Может, ему надоели мои родственники и он просто стесняется мне об этом сказать не желая обидеть?
— Женя, рулеты! — напоминает мама и я, поднявшись из-за стола, тащусь на кухню, прихватив по пути Цветкову.
Прикрыв за собой дверь, дабы отгородиться от шума вечеринки, щурюсь:
— Это что ещё за новости такие? Эдик? И ведь ни слова не сказала!
— Прости-прости-прости! — в умоляющем жесте складывает ладошки Аньтка. — Я пыталась тебе сказать, позавчера, помнишь, когда мы выходили из аудитории, я позвала тебя поболтать, а ты отмахнулась, потому что тебя уже там Малиновский у ворот заждался. И вечером звонила, но тебе опять некогда было.
— Ладно, — (было дело), — расскажи лучше, как это произошло?! Когда? Это же Эдик! Столько лет бок о бок учились и тут перед самой защитой нá тебе!
— А у вас с Малиновским разве не так?
— Не переводи стрелки!
— Хорошо, хорошо, — Анька зачем-то понижает тон и хихикает: — Он сам мне первый в соцсети написал, представляешь? Жаловался, что Малиновский уже дважды посягал на его здоровье, про тот случай на вечеринке Самсоновой напомнил. Грозился написать заявление в полицию, а меня попросил пойти свидетелем, я же на той вечеринке была и всё видела.
— Заявление? Вот он! Ну я ему! — откровенно негодую и даже пытаюсь вернуться обратно в гостиную, отыскать этого предателя и высказать ему всё, что я о нём думаю, но Анька ловит меня за руку и возвращает на место.
— Да стой ты! Разумеется, я тоже возмутилась, молчать не стала. Нет, я против рукоприкладства и считаю, что Малиновский должен понести за это наказание, и точно бы его понёс, не будь он твоим мужем.
— Фиктивным, Аня, — напоминаю уже скорее по привычке.
— Ой, да брось ты, вижу я вашу фикцию, — машет Анька ладошкой и ворзващается к сути: — В общем, из-за тебя я этого допустить никак не могла, предложила ему встретиться и всё спокойно обсудить. Ну мы встретились, потом ещё раз и ещё… Представляешь, он теорию Бутлерова на зубок знает! — Цветкова сияет как медный грош и глядя на неё у меня всю злость на Эдика словно ветром сдувает.
— Да ты запала, Цветкова!
— Ничего я не запала! — вспыхивает Анька. — Просто мне с ним интересно. Он умный, весёлый (это Эдик-то весёлый?), улыбка у него такая милая… — и поняв, что безбожно выдаёт себя с потрохами, убирает с лица блаженную улыбку: — В общем, я убедила его, что Малиновский это не со зла всё, и что не нужно писать никаких заявлений.

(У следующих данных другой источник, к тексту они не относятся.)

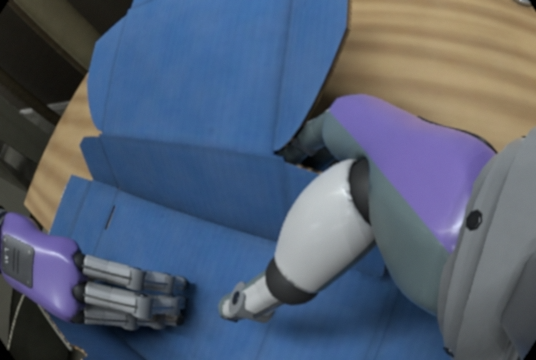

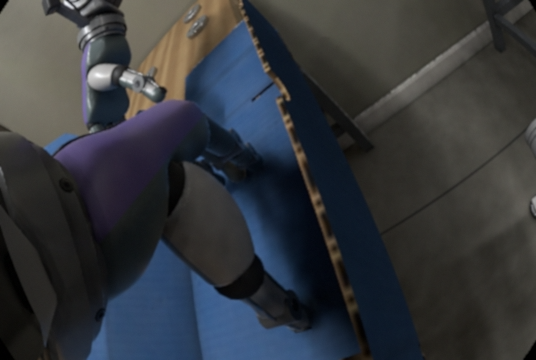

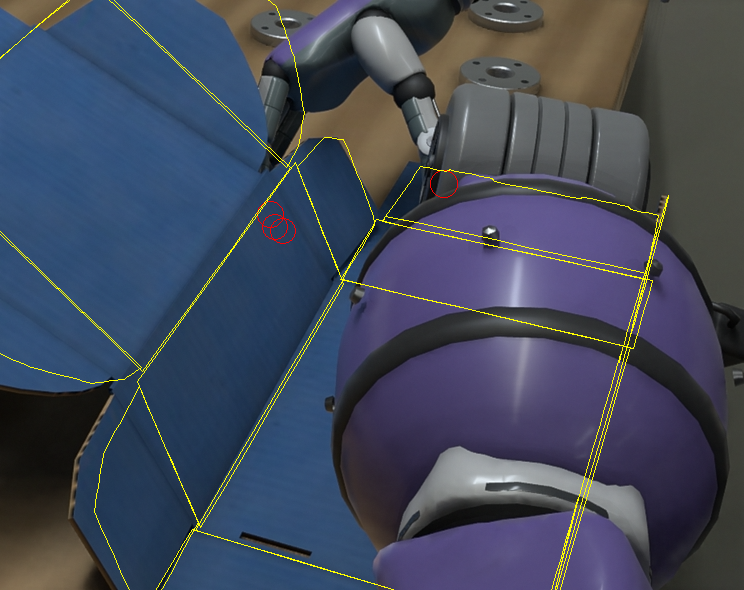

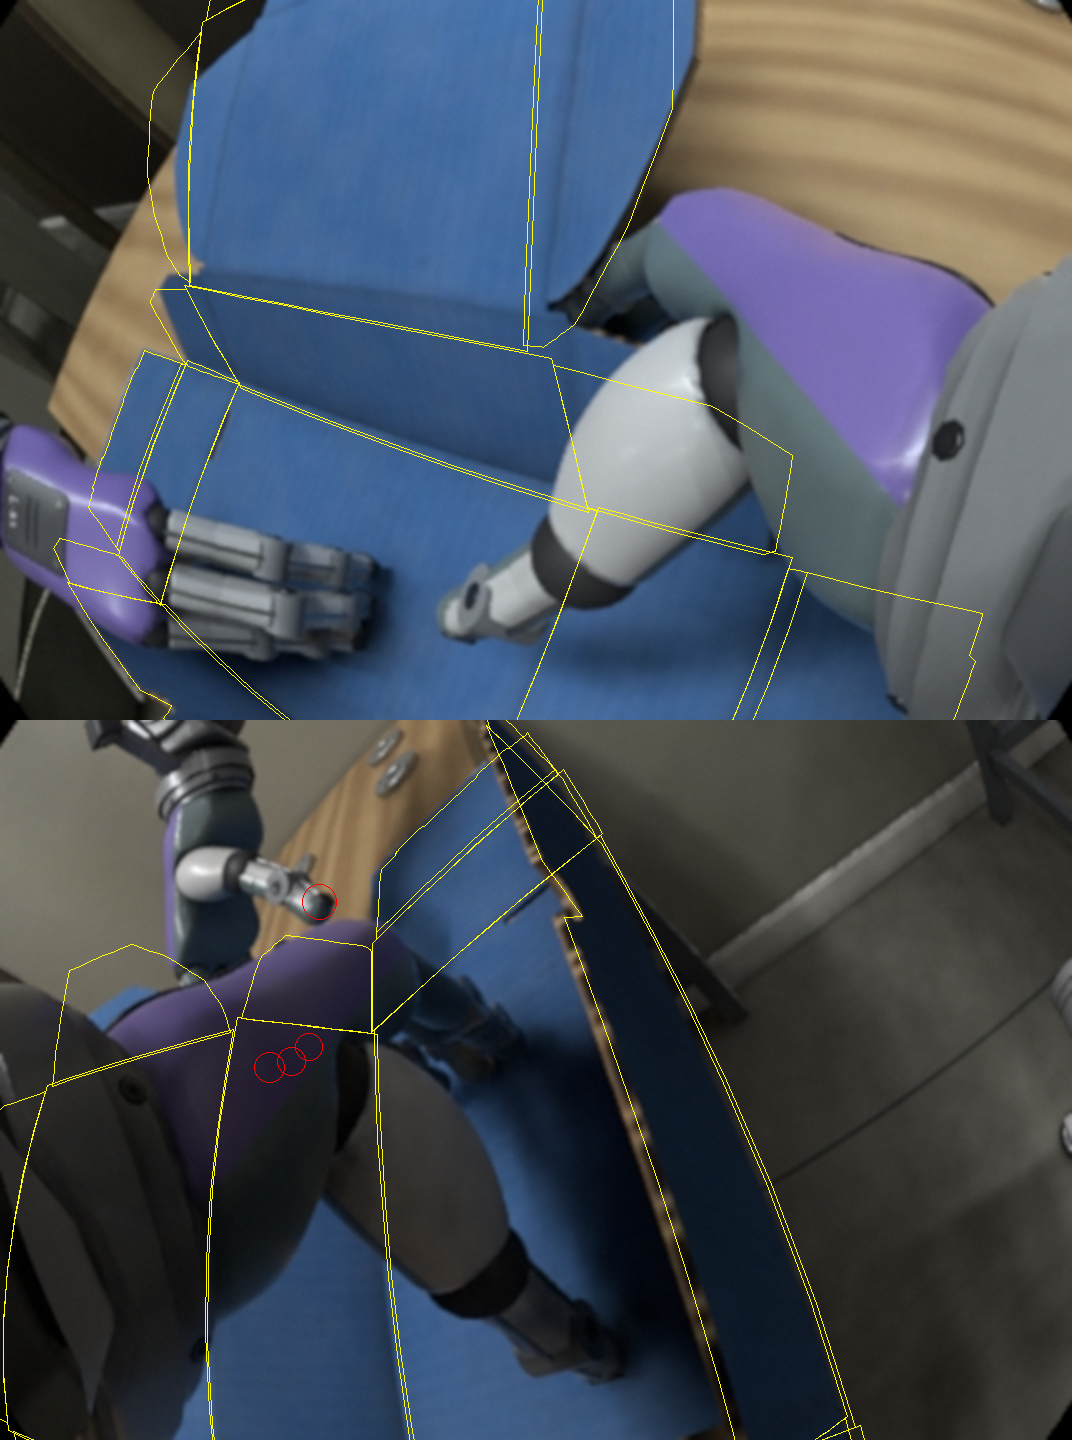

Даже вот уговорила его со мной на день рождения пойти, чтобы зарыть топор войны. По-моему, всё получилось. Здорово я придумала, правда?
— Ты точно втюрилась, — констатирую я и обнимаю смущённую подругу за хрупкое плечо.

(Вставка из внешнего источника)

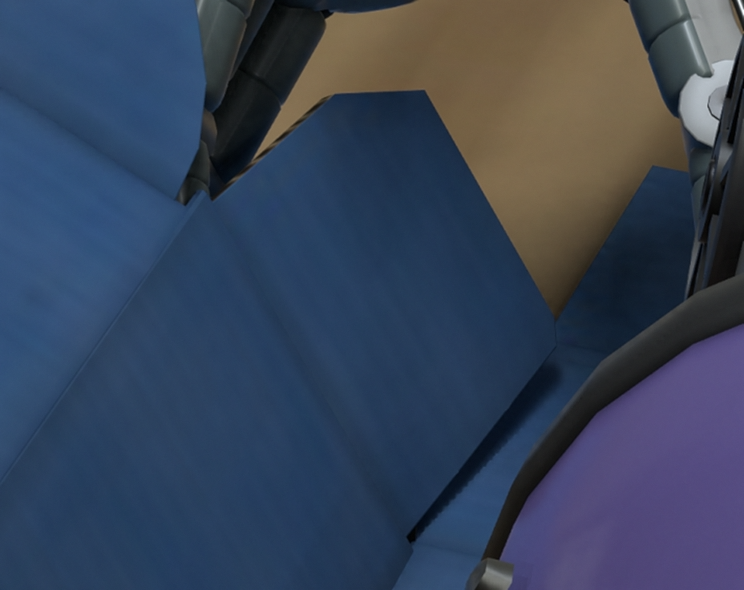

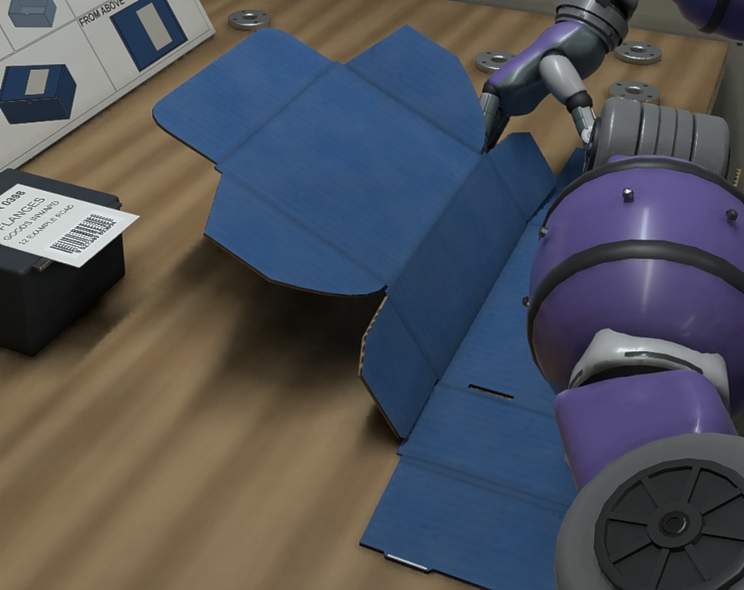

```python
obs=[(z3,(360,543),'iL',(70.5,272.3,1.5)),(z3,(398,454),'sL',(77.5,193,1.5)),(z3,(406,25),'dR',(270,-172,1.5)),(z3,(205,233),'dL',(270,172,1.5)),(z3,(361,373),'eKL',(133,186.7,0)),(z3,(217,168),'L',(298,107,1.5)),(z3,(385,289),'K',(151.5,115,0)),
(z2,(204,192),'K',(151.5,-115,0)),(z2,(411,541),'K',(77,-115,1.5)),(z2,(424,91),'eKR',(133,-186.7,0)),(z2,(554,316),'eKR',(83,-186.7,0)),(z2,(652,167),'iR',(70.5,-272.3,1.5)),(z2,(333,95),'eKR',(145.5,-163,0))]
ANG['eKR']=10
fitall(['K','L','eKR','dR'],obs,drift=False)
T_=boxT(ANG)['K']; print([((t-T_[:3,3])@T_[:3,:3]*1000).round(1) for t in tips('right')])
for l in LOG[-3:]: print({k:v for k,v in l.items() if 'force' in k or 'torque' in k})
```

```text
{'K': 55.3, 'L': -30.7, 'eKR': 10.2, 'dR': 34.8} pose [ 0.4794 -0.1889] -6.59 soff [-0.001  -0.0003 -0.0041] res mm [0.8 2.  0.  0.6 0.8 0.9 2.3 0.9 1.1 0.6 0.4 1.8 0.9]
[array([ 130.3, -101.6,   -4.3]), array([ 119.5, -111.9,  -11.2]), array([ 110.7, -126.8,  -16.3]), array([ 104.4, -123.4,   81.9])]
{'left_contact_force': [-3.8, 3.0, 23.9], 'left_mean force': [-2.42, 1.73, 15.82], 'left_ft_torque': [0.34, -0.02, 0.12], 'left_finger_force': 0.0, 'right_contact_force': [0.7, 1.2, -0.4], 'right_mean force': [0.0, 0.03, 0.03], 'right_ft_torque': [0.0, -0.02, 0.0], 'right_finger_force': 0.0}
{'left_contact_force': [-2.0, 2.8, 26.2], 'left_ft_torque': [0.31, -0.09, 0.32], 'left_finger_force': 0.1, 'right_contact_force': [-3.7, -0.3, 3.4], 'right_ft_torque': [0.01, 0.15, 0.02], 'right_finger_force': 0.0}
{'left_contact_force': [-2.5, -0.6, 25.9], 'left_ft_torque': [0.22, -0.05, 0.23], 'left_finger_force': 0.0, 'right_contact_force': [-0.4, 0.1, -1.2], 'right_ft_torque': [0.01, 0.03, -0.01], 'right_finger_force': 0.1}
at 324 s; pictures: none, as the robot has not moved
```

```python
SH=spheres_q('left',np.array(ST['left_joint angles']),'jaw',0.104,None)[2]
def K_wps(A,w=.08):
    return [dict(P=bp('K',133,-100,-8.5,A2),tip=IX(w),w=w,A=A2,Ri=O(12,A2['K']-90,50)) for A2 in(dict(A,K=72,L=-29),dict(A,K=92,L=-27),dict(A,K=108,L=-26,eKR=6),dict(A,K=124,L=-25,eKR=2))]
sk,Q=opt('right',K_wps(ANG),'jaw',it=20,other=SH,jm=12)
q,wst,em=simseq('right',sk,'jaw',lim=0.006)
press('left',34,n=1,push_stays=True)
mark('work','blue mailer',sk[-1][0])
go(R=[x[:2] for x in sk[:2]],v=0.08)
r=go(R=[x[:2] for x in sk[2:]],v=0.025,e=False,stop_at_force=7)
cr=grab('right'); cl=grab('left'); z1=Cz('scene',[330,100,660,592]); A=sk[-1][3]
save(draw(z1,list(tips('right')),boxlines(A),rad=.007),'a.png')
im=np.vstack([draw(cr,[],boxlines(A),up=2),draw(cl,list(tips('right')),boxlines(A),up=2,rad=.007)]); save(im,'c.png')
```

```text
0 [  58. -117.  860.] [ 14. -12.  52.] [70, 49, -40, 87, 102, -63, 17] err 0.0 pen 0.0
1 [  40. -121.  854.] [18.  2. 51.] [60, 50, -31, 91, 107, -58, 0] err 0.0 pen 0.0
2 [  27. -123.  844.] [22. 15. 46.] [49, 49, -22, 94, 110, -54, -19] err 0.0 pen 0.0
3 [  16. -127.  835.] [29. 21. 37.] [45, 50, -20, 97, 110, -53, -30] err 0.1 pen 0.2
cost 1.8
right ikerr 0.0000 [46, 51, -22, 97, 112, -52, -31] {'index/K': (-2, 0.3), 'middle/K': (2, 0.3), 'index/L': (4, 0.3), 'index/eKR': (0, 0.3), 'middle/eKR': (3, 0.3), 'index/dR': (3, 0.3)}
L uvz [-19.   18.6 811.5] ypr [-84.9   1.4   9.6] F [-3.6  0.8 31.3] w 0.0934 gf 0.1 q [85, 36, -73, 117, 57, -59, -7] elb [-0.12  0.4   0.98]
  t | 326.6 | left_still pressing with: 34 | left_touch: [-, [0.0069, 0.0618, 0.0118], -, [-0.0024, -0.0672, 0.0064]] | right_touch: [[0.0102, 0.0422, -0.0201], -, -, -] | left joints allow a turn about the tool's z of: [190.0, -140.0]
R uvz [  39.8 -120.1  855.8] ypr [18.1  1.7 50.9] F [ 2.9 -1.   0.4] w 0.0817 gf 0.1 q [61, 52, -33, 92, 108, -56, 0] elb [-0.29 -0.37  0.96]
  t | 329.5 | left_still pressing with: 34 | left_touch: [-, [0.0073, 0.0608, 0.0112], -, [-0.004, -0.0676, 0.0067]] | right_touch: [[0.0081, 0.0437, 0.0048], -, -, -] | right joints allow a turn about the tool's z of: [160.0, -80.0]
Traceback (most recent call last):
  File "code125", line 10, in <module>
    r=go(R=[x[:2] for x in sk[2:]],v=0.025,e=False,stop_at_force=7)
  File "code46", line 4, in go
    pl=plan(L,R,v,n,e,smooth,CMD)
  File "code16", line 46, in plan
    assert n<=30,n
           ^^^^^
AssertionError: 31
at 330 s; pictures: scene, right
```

— Ну, может, если только совсем чуть-чуть… Вернее, пока он мне просто нравится…
С грохотом раскрывается дверь, обрывая наш душевный разговор на полуслове. Слегка пошатываясь, на кухню входит Пашутин.
— Слышь, коротышка, иди, там тебя твой щуплый везде ищет. Э-э-эдик, — тянет противным голосом и глупо ржёт.
— Я пойду, и ты тут надолго не задерживайся, — Анька окидывает Артёма уничижительным взглядом и, протиснувшись мимо него, выскользывает из кухни.
Пашутин закрывает дверь и облокачивается о светлое дерево спиной. Не знаю почему, но я ощущаю от его искусственной улыбки исходящую угрозу.
Часть 38
— Классная вечеринка, Ромашкина. А родственнички твои — вообще закачаешься.
— Не нравится, можешь валить домой, — равнодушно дёргаю плечом и, демонстративно отвернувшись от источника раздражения, открываю холодильник.